O neoliberalismo é em primeiro lugar uma teoria das práticas político- econômicas que propõe que o bem-estar humano pode ser melhor promovido liberando-se as liberdades e capacidades empreendedoras individuais no âmbito de uma estrutura institucional caracterizada por sólidos direitos à propriedade privada, livres mercados e livre comércio. O papel do Estado é criar e preservar uma estrutura institucional apropriada a essas práticas; o Estado tem de garantir, por exemplo, a qualidade e integridade do dinheiro. Deve também estabelecer as estruturas e funções militares, de defesa, da polícia e legais requeridas para garantir direitos de propriedade individuais e para assegurar, se necessário pela força, o funcionamento apropriado dos mercados. Além disso, se não existirem mercados (em áreas como a terra, a água, a instrução, o cuidado de saúde, a segurança social ou a poluição ambiental), estes deverão ser criados,
214 Os Planos de estabilização econômica que ocorreram a partir de 1986 foram: Cruzado (1986), Bresser (1987), Verão (1989), Collor (1990), Real (1994), Real (1999). Fonte: SAYAD, João. Planos de Estabilização
Econômica. Acessível em
http://www.tecsi.fea.usp.br/eventos/contecsi2004/brasilemfoco/port/economia/panorama/apresent/q-plano.htm. Acessado em 21 de julho de 2012.

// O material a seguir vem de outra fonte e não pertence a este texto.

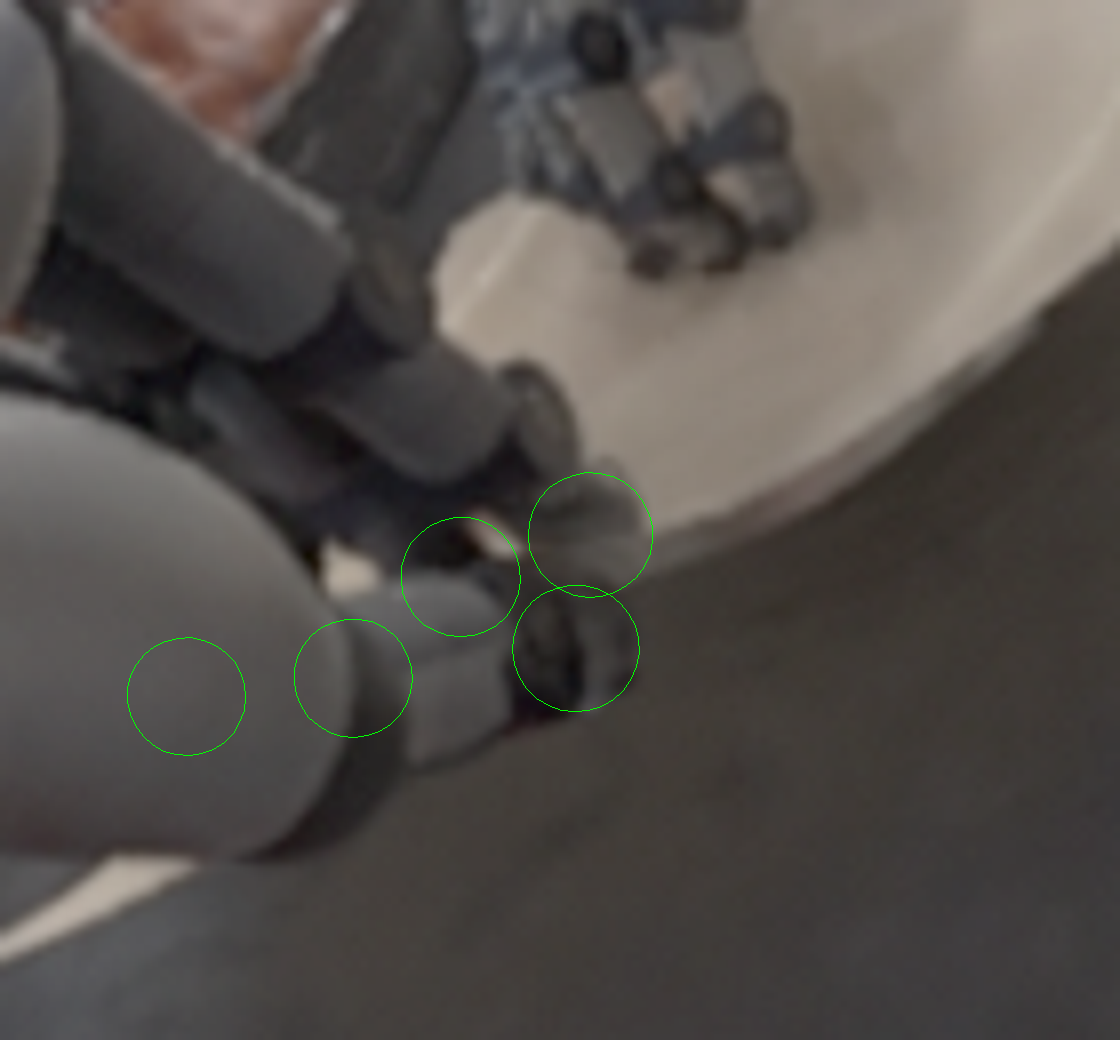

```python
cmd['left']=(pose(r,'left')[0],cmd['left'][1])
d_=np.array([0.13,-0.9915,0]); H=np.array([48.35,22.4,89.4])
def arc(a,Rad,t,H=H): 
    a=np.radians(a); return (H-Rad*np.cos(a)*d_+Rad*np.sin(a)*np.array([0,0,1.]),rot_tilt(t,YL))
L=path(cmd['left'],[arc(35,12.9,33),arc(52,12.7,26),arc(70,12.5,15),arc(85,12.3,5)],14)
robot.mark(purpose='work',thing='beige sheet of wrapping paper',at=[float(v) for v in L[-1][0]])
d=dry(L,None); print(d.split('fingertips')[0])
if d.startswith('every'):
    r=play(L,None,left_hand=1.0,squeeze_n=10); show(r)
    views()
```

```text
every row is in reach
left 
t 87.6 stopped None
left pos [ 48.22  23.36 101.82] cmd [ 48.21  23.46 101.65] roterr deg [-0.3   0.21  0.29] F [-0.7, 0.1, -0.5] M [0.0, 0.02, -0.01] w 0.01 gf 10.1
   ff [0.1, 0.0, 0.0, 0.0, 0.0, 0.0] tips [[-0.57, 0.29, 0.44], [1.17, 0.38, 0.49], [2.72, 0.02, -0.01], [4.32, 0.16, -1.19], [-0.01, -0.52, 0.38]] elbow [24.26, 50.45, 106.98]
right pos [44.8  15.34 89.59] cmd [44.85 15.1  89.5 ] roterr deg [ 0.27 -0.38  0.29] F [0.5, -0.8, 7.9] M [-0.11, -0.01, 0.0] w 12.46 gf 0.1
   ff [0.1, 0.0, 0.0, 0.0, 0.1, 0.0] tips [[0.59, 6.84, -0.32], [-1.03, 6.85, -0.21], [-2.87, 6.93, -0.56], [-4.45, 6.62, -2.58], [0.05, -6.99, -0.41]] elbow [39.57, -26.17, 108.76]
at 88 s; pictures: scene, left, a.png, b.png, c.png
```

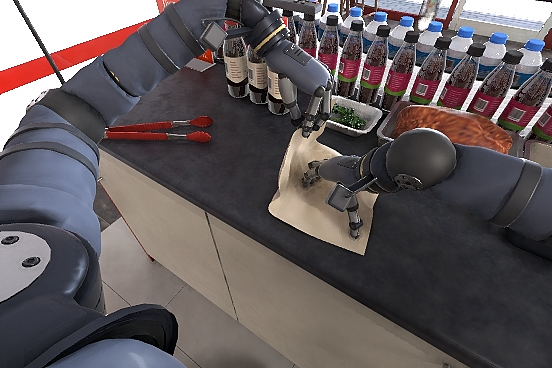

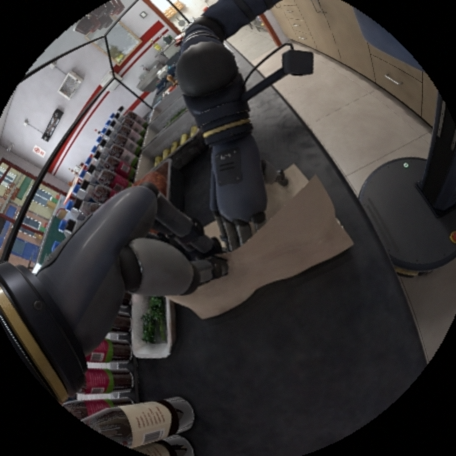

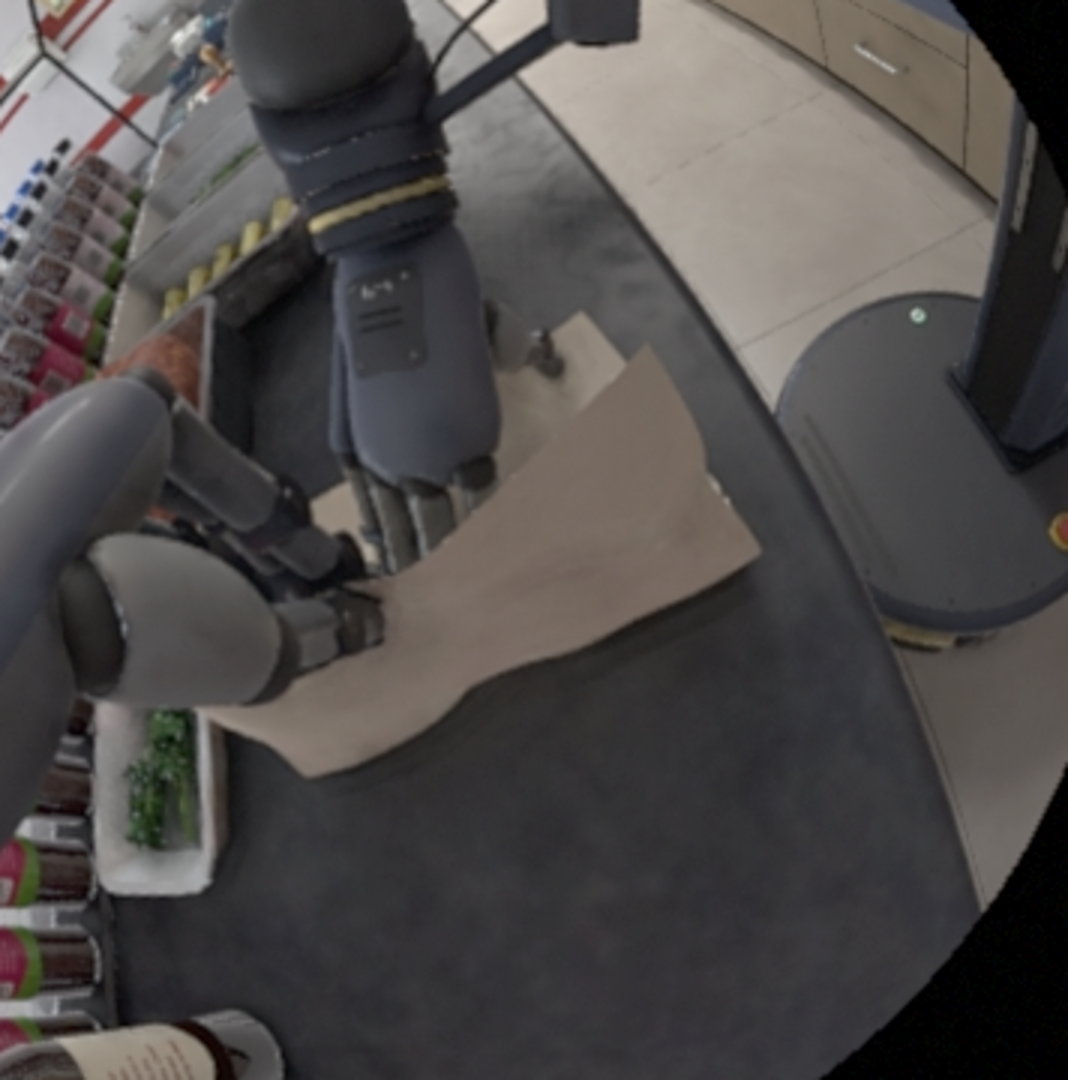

se necessário pela ação do Estado. Mas o Estado não deve aventurar-se para além dessas tarefas. As intervenções do Estado nos mercados (uma vez criados) devem ser mantidas num nível mínimo, porque, de acordo com a teoria, o Estado possivelmente não possui informações suficientes para entender devidamente os sinais do mercado (preços) e porque poderosos grupos de interesse vão inevitavelmente distorcer e viciar as intervenções do Estado (particularmente nas democracias) em seu próprio benefício215.
O autor cita especificamente a política de privatizações, a abertura de mercados e a precarização das relações de trabalho. As contundentes palavras de Harvey equiparam-se aos rumos adotados no Brasil no pós-Regime Militar e explicam o crescente interesse do Estado brasileiro em se afastar do atendimento às necessidades da área de habitação.
Na década de 90, o Brasil ainda sofre os efeitos de uma nova rearticulação internacional, marcada pela crise na União Soviética e a queda do Muro de Berlim. Superando anos de bipolaridade de Oriente x Ocidente e tendo esgotado o Estado de Bem Estar Social, há um novo momento de fortalecimento dos países do Norte. A chamada “globalização” capitalista e o modelo neoliberal se expandem, influenciando quase todo o planeta, em contraste com o campo socialista que, após a crise do Leste Europeu, procurou se situar-se e rearticular-se.
Alguns autores, como Maricato, consideram as décadas de 80 e 90 como as duas “décadas perdidas”, em razão do declínio econômico do Estado brasileiro, resultando em PIB negativo e ampliando a desigualdade social. A autora cita a “tragédia urbana” que decorre desse quadro, originada desde a privatização da terra (1850) e da emergência do trabalho livre (1888) 216.
Ao mesmo tempo, constata-se que a grande maioria da produção da habitação cpntinuará a se desenvolver na informalidade, conforme foi constatado pelo próprio Ministério das Cidades, em 2004:
O mercado imobiliário brasileiro não tem sido capaz de ampliar a oferta de moradia mesmo para os segmentos de renda média. Do total de 4,4 milhões de unidades empreendidas, no período de 1995 a 1999, apenas 700 mil foram promovidas pela iniciativa pública ou privada no Brasil. As outras 3 milhões e 700 mil unidades foram construídas por iniciativa da própria população, ou seja, cerca de 70% da produção de moradia no país está fora do mercado formal217. Nesse sentido, o colapso do modelo BNH desenvolvido durante o período autoritário, ocorreu no interior da crise do ciclo desenvolvimentista que marcara a sociedade brasileira
215 HARVEY, David. O Neoliberalismo: história e implicações. Tradução: Adail Sobral e Maria Stela Gonçalves. São Paulo: Edições Loyola, 2008. p. 12
216 MARICATO, Ermínia. Urbanismo na periferia do mundo globalizado/metrópoles brasileiras. Perspectiva, São Paulo, v.14, nº4, p 21-23, out-dez. 2000.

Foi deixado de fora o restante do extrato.